- Portrait
- Born: 19 July 1944 Oban
- Died: 30 May 1999 (aged 54) Glasgow
- Occupation: Political journalist

= Kenny Macintyre (political journalist) =

Scottish political journalist

Kenny Macintyre (19 July 1944 – 30 May 1999) was a Scottish political journalist. Born in Oban, he spent most of his life on Mull, and became a journalist in his 30s. He was known for his work ethic and sense of humour. He was Political and Industrial Correspondent for BBC Scotland for 10 years and was also a keen sportsman. He was a son of Angus Macintyre, a poet and bank manager.
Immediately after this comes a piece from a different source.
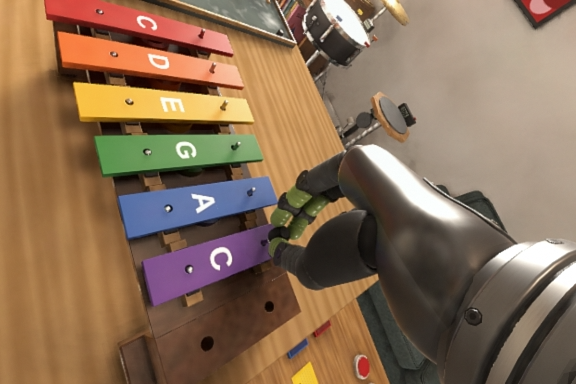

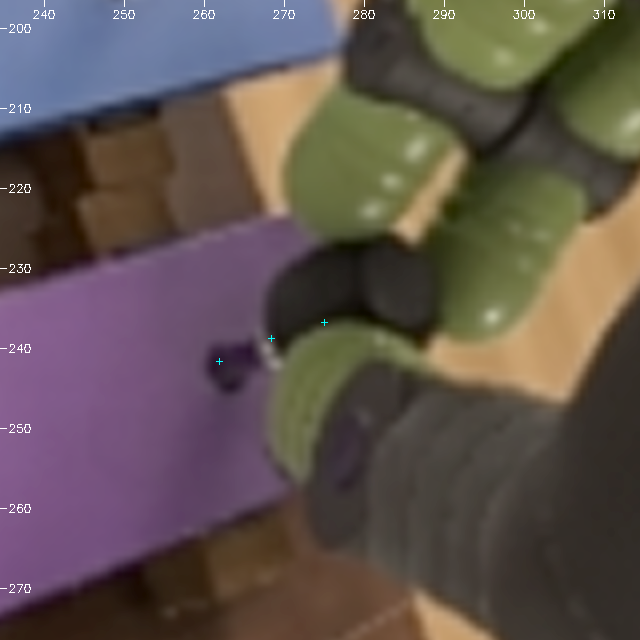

Before he entered journalism he was a bank clerk, and ran a gift shop and a building business. He was the father of Colin MacIntyre, the musician, and Kenny Macintyre who is also a BBC journalist. During his career as a journalist, he charmed John Major into giving him an interview by telling him that if he refused, Chelsea F.C. would be defeated. He ambushed Margaret Thatcher by hiding in a hotel cupboard to get an interview with her. He refused an OBE. He died of a heart attack while jogging in Glasgow. Then-prime minister Tony Blair called him "an institution". He also received eulogies from Donald Dewar, Charles Kennedy, Gordon Brown, George Robertson, Alex Salmond, Michael Forsyth and Tam Dalyell. He was buried at Taynuilt with a mobile phone.